Сергей Иванович Крутилов – пожилой джентльмен восьмидесяти пяти лет. Многие его ровесники, увы, ушли в мир иной, а он все скрипел потихоньку – не хотел умирать. Все Сергею Ивановичу было интересно и хотелось посмотреть, что будет дальше. Жизнь прекрасна и замечательна! Крутилов – вдовец, его дорогая жена — Лидочка покинула этот свет двадцать лет назад.

Дети Сергея Ивановича выросли и разъехалась, сами уже седые, воспитывали внуков и жаловались на болячки. Крутилову порой, казалось, что он, глубокий старик, младше своих сыновей. Стыдно ныть, стыдно ругать судьбу. Да и зачем? Мальчишкой он пережил войну и страшную блокаду, даже с ума не сошел. Всю жизнь верил в хорошее, любил Лидочку искренне и честно, вырастил детей прекрасными людьми, а они, в свою очередь, воспитали своих детей. Род Крутиловский не прервался – здорово же!

Сергей Иванович просыпался в шесть утра, включал музыку и делал зарядку. Потом несколько минут стоял под холодным душем и рычал как лев. Вода – лучшее лекарство, она бодрила и не давала Крутилову, шаркая тапками, забираться обратно в постель. Да и не надо!

Завтрак у него был простой: пара яиц всмятку, хлеб с маслом, да большая кружка чая. Но зато как Крутилов сервировал стол – закачаешься! Яйцо в подставочке, посуда – произведение искусства, вилки и ножи – мельхиоровые. Все это великолепие – на льняных салфетках. Спасибо Лидочке – уж она-то никогда сервизы от мужа в шкаф не прятала и кокнуть пару блюдец не боялась. Семейные ели суп из нарядной супницы, а не из алюминиевой кастрюли. Лида смеялась:

— Подарили на свадьбу. Значит, будем пользоваться. А любоваться на чашки не стоит. В Эрмитаже на царскую посуду налюбуемся!

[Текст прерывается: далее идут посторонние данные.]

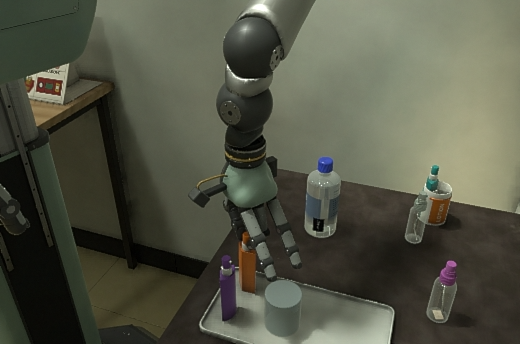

Потом он, чистенький, побритый, наряжался в отличный, немнущийся (внук, студент, подарил) костюм, обувал кроссовки (внук, студент, присоветовал) и выходил на улицу. Еще с вечера Крутилов обдумывал маршрут прогулки: чтобы не очень далеко, но и не близко. Нравился ему соседний парк, укрывшийся от питерской суеты широкими кронами старых деревьев. Здесь – тихо, спокойно: можно бродить по дорожкам не торопясь, можно почитать газету или послушать аудиокнигу, чудо техники. Внук подарил, хороший парень все-таки.

К обеду Сергей Иванович завершал свой моцион и возвращался домой. По пути заглядывал в магазин, где покупал куриную грудку, помидоры, плавленый сыр, свежий кефир и булочки с корицей. Обед нехитрый, готовка – на десять минут, а какое чудесное блюдо получалось! Закипит в кастрюле кипяток, Крутилов в него курицу, кубиками порезанную кинет, сыр в бульоне разведет и кусочки помидоров сверху – бульк. Пять минут – суп готов.

Пообедает, кефиром запьет и в кресло – книгу читать. А там, глядишь, подремлет немного. Сил наберется, и опять – на прогулку. Захочет – в парк снова отправится, а иногда – в театр или на выставку какую, с пенсии не отказывал себе в таком удовольствии.

За день устанет, и спит отлично. Молодые позавидовали бы. Самое главное – телевизор не включать. От него – одни расстройства. Скучно станет – можно любой фильм посмотреть. И тут его студент расстарался, подключил компьютер, фильмотека богатая. Красота!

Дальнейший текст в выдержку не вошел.